Paul Murphy TD (seated second right) during a protest against a visit to a food bank in  Jobstown, Tallaght by then Tanaiste Joan Burton

Kevin writes:

My poem in response to last evening’s episode of Reeling In The Years on RTÉ One, which covered 2014. I’ve chosen one inspired by the reaction of the common-or-garden Irish media liberal to Joan Burton’s car being blocked in Tallaght by anti-water charges protesters/

Irish Liberal Foresees Own Enduring Relevance

My words are smoother than the essential oils
the Taoiseach last week
had his parliamentary assistant rub
into his badly traumatised buttocks.
My psychotherapist insists
half the people who’ve taken
shotguns to their own heads,
during this recession, would’ve reconsidered,
if only they’d heard me talk for an hour
each week about the dangers of Sinn Féin,
or how I live in the hope of a woman Pope.

I’m all for the good people of middle Ireland
making their point in a dignified manner
with china cups of nothing stronger than tea in their hands.
But when thugs from the far parts start burning vans
and generally acting as if they owned the place;
and gurriers from the depths begin picking up bricks
and tossing words so terrible,
they’re not even in the dictionary,
at the Minister for Poverty’s hair-style.
(How would you like your wife,
sister, great grandmother,
kidnapped in her car
for two and a half hours?)

The world will not be changed by fools
banging on the bonnet of a BMW.
But by the likes of me talking
against social exclusion in TV studios.
And fundraising concerts organised
by former pop-stars.
And the well-meaning priest
with whom I regularly have dinner;
between the two us we’ve enough
concern for the poor to construct a second
Fergal Keane of the BBC,
as a back-up in case
the existing one breaks.

Trust in us. Pay no heed
to the sweary-mouthed crowd,
who if they’re not put back where they belong
will soon be eating pot noodle from scooped out skulls
confiscated from their betters
in defiance of international law.
By the likes of them,
the world must not be changed.

Kevin Higgins

Reeling in the Years: 2014 (RTE)

At the G8 summit in May 2013 at Lough Erne in Fermanagh, Northern Ireland were, from left: United States President Barack Obama, British Prime Minister David Cameron and Taoiseach Enda Kenny

Kevin writes:

Sunday evening’s Reeling In The Years [RTÉ One] included the visit in 2013 by the Obamas, which was a spin off of the G20 summit on Lough Erne.

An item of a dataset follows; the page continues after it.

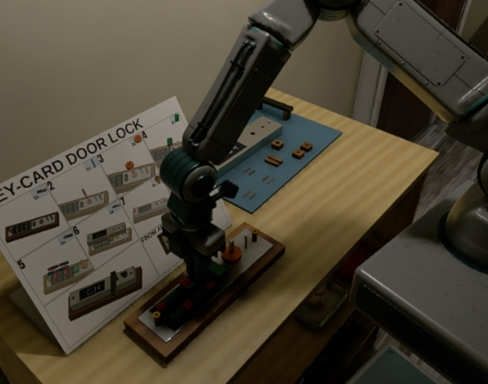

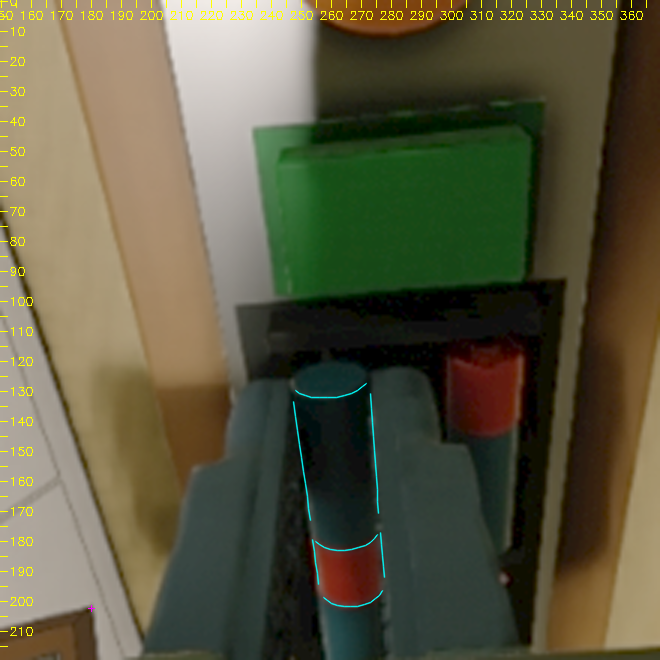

Around this time, I was doing two Culture Ireland sponsored poetry readings in Washington DC and Huntington, West Virginia. The poem below was inspired by our train journey from Washington to Huntington, which took us through the northern Virginia and West Virginia via the Blue Ridge mountains. At the start of our journey I spotted an Obama ‘Hope’ t-shirt for sale at a knockdown price in a shop in the train station. The poem was inspired by that journey.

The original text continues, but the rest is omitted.